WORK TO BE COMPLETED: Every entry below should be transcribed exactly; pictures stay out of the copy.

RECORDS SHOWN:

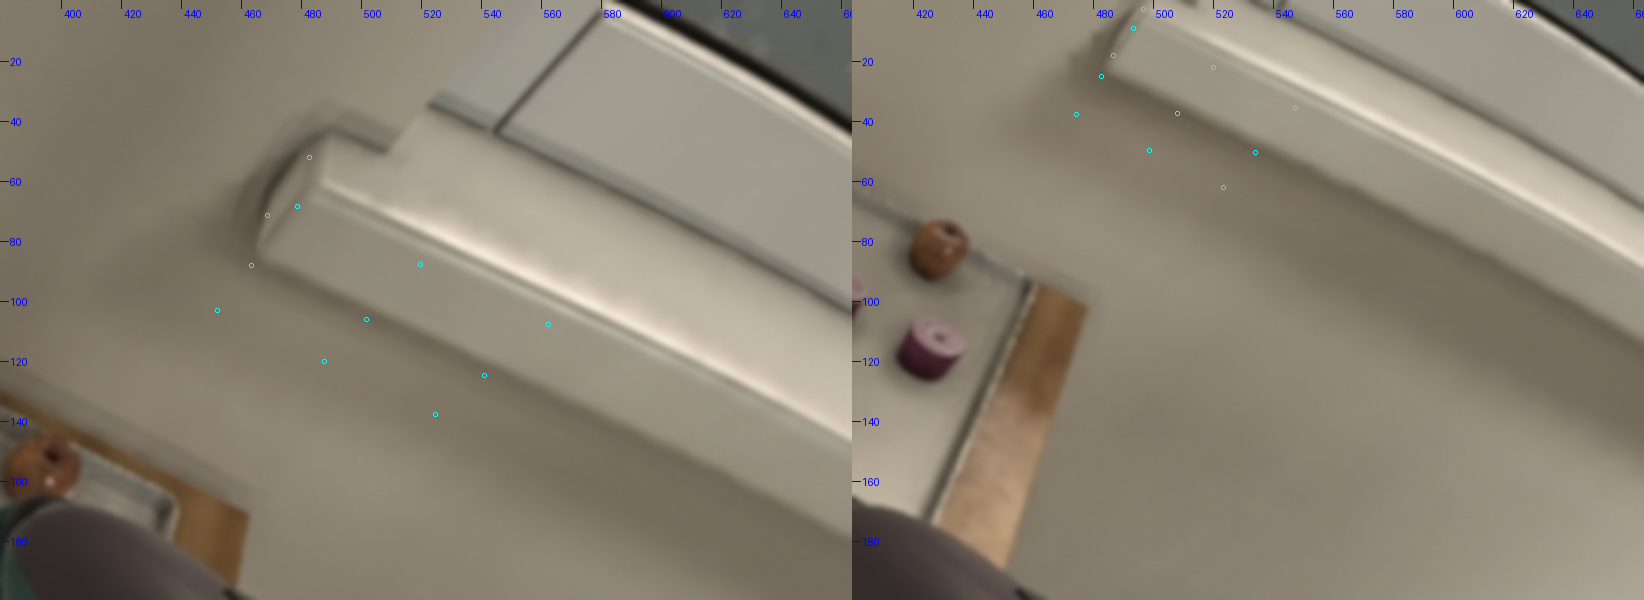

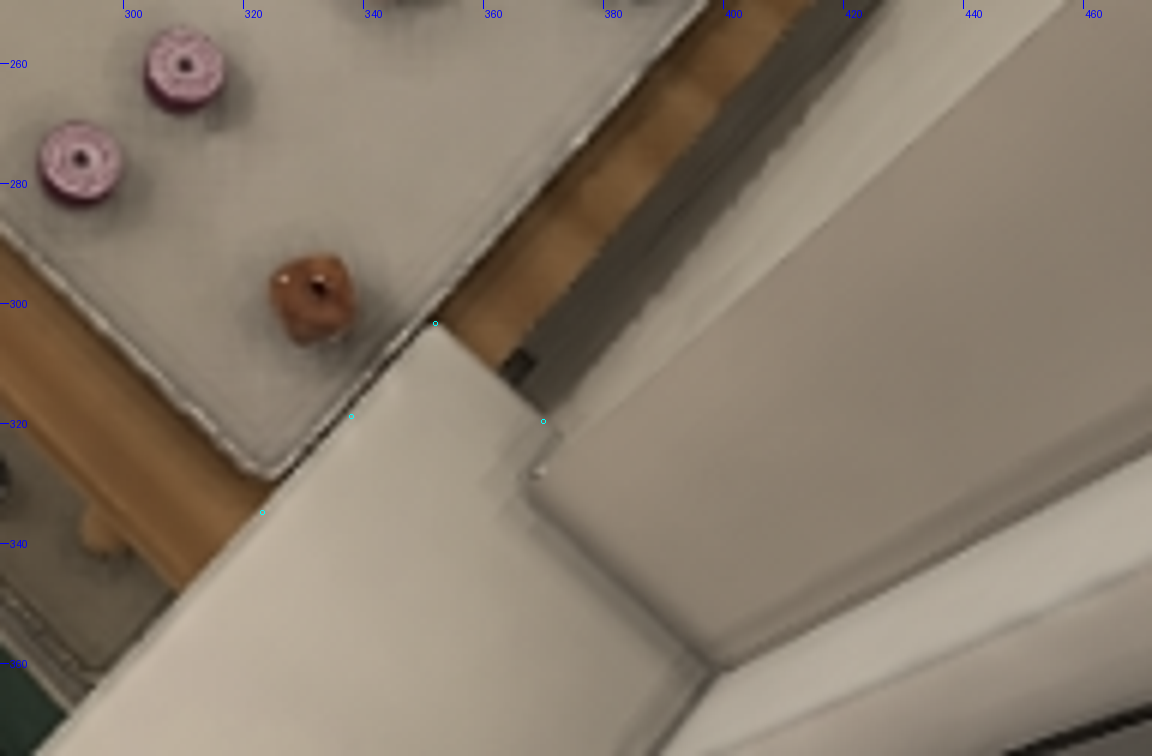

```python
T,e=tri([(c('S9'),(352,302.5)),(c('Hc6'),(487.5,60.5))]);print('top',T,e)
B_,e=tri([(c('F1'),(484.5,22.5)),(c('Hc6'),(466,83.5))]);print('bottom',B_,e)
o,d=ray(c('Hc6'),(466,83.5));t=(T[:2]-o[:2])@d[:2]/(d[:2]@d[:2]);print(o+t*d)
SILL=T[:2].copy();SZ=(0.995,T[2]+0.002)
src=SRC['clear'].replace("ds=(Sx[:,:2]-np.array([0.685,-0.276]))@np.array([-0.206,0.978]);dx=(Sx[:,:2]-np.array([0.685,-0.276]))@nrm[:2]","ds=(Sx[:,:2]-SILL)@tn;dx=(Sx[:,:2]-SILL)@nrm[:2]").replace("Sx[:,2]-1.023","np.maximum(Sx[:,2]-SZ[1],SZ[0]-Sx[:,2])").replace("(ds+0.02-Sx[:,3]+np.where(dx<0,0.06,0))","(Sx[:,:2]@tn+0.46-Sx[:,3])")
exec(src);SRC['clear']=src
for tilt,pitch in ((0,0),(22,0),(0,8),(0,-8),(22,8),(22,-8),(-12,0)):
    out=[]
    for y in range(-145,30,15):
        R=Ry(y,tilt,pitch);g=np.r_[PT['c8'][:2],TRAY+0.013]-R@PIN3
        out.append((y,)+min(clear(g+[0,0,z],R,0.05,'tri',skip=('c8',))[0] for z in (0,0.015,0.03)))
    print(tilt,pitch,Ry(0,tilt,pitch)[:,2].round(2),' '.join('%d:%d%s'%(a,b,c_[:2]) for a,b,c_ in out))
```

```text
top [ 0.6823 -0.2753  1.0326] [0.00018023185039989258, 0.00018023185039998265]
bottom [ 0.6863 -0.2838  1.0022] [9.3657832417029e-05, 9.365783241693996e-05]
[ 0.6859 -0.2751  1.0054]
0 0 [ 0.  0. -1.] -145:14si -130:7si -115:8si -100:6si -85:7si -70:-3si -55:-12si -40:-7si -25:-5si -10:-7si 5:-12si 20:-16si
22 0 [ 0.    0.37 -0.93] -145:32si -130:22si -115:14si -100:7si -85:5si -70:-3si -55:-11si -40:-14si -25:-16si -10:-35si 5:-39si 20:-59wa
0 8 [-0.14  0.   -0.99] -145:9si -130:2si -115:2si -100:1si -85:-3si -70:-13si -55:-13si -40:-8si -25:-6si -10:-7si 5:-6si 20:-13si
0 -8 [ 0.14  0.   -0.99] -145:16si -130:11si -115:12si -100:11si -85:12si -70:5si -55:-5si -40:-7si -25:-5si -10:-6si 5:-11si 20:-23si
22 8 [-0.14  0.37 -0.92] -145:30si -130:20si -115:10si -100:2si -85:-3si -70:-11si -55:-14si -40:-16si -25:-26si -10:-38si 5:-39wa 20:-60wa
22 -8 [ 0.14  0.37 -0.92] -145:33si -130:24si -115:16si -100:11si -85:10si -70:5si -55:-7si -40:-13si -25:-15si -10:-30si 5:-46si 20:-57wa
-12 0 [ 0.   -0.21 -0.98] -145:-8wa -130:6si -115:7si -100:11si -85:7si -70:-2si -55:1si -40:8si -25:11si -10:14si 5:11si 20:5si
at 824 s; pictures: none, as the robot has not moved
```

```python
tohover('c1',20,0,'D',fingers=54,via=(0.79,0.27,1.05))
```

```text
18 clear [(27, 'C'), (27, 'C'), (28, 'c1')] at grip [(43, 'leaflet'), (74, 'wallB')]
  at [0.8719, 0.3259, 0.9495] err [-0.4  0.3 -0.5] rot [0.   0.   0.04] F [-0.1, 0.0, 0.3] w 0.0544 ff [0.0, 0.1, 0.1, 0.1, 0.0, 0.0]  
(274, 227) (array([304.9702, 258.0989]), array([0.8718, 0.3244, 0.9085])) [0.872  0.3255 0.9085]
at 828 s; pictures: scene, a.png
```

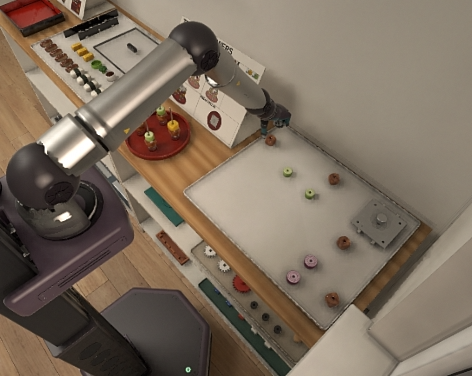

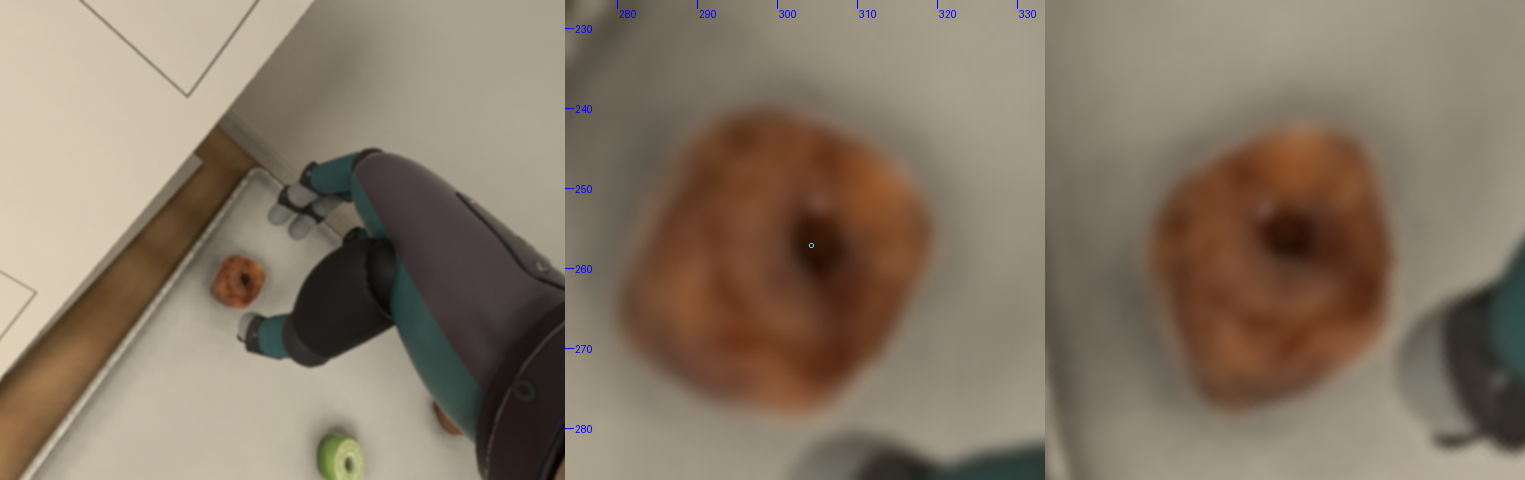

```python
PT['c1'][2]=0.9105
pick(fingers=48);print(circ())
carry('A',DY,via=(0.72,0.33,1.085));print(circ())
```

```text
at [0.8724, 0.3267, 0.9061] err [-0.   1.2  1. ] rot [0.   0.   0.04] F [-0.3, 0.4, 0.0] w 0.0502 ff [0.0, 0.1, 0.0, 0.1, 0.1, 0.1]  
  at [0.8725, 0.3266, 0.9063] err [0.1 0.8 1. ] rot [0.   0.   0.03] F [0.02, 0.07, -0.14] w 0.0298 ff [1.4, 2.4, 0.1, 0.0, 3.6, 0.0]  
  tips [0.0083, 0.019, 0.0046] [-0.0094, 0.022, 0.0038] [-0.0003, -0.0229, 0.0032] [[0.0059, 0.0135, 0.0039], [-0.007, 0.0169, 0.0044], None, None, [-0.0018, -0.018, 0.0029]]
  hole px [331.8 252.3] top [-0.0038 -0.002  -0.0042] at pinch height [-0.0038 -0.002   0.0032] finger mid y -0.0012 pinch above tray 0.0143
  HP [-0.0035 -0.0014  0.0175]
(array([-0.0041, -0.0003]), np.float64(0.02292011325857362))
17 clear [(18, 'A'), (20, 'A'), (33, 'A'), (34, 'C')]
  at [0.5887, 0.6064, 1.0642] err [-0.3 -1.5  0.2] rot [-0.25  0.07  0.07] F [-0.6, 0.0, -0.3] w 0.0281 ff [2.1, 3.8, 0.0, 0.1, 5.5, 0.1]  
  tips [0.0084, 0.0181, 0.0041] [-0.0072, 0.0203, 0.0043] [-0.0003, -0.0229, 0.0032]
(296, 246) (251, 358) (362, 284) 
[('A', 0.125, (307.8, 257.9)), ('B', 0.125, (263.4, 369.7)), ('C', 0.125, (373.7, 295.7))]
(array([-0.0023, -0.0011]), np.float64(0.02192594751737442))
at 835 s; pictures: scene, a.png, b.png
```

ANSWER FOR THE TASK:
```python
T,e=tri([(c('S9'),(352,302.5)),(c('Hc6'),(487.5,60.5))]);print('top',T,e)
B_,e=tri([(c('F1'),(484.5,22.5)),(c('Hc6'),(466,83.5))]);print('bottom',B_,e)
o,d=ray(c('Hc6'),(466,83.5));t=(T[:2]-o[:2])@d[:2]/(d[:2]@d[:2]);print(o+t*d)
SILL=T[:2].copy();SZ=(0.995,T[2]+0.002)
src=SRC['clear'].replace("ds=(Sx[:,:2]-np.array([0.685,-0.276]))@np.array([-0.206,0.978]);dx=(Sx[:,:2]-np.array([0.685,-0.276]))@nrm[:2]","ds=(Sx[:,:2]-SILL)@tn;dx=(Sx[:,:2]-SILL)@nrm[:2]").replace("Sx[:,2]-1.023","np.maximum(Sx[:,2]-SZ[1],SZ[0]-Sx[:,2])").replace("(ds+0.02-Sx[:,3]+np.where(dx<0,0.06,0))","(Sx[:,:2]@tn+0.46-Sx[:,3])")
exec(src);SRC['clear']=src
for tilt,pitch in ((0,0),(22,0),(0,8),(0,-8),(22,8),(22,-8),(-12,0)):
    out=[]
    for y in range(-145,30,15):
        R=Ry(y,tilt,pitch);g=np.r_[PT['c8'][:2],TRAY+0.013]-R@PIN3
        out.append((y,)+min(clear(g+[0,0,z],R,0.05,'tri',skip=('c8',))[0] for z in (0,0.015,0.03)))
    print(tilt,pitch,Ry(0,tilt,pitch)[:,2].round(2),' '.join('%d:%d%s'%(a,b,c_[:2]) for a,b,c_ in out))
```

```text
top [ 0.6823 -0.2753  1.0326] [0.00018023185039989258, 0.00018023185039998265]
bottom [ 0.6863 -0.2838  1.0022] [9.3657832417029e-05, 9.365783241693996e-05]
[ 0.6859 -0.2751  1.0054]
0 0 [ 0.  0. -1.] -145:14si -130:7si -115:8si -100:6si -85:7si -70:-3si -55:-12si -40:-7si -25:-5si -10:-7si 5:-12si 20:-16si
22 0 [ 0.    0.37 -0.93] -145:32si -130:22si -115:14si -100:7si -85:5si -70:-3si -55:-11si -40:-14si -25:-16si -10:-35si 5:-39si 20:-59wa
0 8 [-0.14  0.   -0.99] -145:9si -130:2si -115:2si -100:1si -85:-3si -70:-13si -55:-13si -40:-8si -25:-6si -10:-7si 5:-6si 20:-13si
0 -8 [ 0.14  0.   -0.99] -145:16si -130:11si -115:12si -100:11si -85:12si -70:5si -55:-5si -40:-7si -25:-5si -10:-6si 5:-11si 20:-23si
22 8 [-0.14  0.37 -0.92] -145:30si -130:20si -115:10si -100:2si -85:-3si -70:-11si -55:-14si -40:-16si -25:-26si -10:-38si 5:-39wa 20:-60wa
22 -8 [ 0.14  0.37 -0.92] -145:33si -130:24si -115:16si -100:11si -85:10si -70:5si -55:-7si -40:-13si -25:-15si -10:-30si 5:-46si 20:-57wa
-12 0 [ 0.   -0.21 -0.98] -145:-8wa -130:6si -115:7si -100:11si -85:7si -70:-2si -55:1si -40:8si -25:11si -10:14si 5:11si 20:5si
at 824 s; pictures: none, as the robot has not moved
```

```python
tohover('c1',20,0,'D',fingers=54,via=(0.79,0.27,1.05))
```

```text
18 clear [(27, 'C'), (27, 'C'), (28, 'c1')] at grip [(43, 'leaflet'), (74, 'wallB')]
  at [0.8719, 0.3259, 0.9495] err [-0.4  0.3 -0.5] rot [0.   0.   0.04] F [-0.1, 0.0, 0.3] w 0.0544 ff [0.0, 0.1, 0.1, 0.1, 0.0, 0.0]  
(274, 227) (array([304.9702, 258.0989]), array([0.8718, 0.3244, 0.9085])) [0.872  0.3255 0.9085]
at 828 s; pictures: scene, a.png
```



```python
PT['c1'][2]=0.9105
pick(fingers=48);print(circ())
carry('A',DY,via=(0.72,0.33,1.085));print(circ())
```

```text
at [0.8724, 0.3267, 0.9061] err [-0.   1.2  1. ] rot [0.   0.   0.04] F [-0.3, 0.4, 0.0] w 0.0502 ff [0.0, 0.1, 0.0, 0.1, 0.1, 0.1]  
  at [0.8725, 0.3266, 0.9063] err [0.1 0.8 1. ] rot [0.   0.   0.03] F [0.02, 0.07, -0.14] w 0.0298 ff [1.4, 2.4, 0.1, 0.0, 3.6, 0.0]  
  tips [0.0083, 0.019, 0.0046] [-0.0094, 0.022, 0.0038] [-0.0003, -0.0229, 0.0032] [[0.0059, 0.0135, 0.0039], [-0.007, 0.0169, 0.0044], None, None, [-0.0018, -0.018, 0.0029]]
  hole px [331.8 252.3] top [-0.0038 -0.002  -0.0042] at pinch height [-0.0038 -0.002   0.0032] finger mid y -0.0012 pinch above tray 0.0143
  HP [-0.0035 -0.0014  0.0175]
(array([-0.0041, -0.0003]), np.float64(0.02292011325857362))
17 clear [(18, 'A'), (20, 'A'), (33, 'A'), (34, 'C')]
  at [0.5887, 0.6064, 1.0642] err [-0.3 -1.5  0.2] rot [-0.25  0.07  0.07] F [-0.6, 0.0, -0.3] w 0.0281 ff [2.1, 3.8, 0.0, 0.1, 5.5, 0.1]  
  tips [0.0084, 0.0181, 0.0041] [-0.0072, 0.0203, 0.0043] [-0.0003, -0.0229, 0.0032]
(296, 246) (251, 358) (362, 284) 
[('A', 0.125, (307.8, 257.9)), ('B', 0.125, (263.4, 369.7)), ('C', 0.125, (373.7, 295.7))]
(array([-0.0023, -0.0011]), np.float64(0.02192594751737442))
at 835 s; pictures: scene, a.png, b.png
```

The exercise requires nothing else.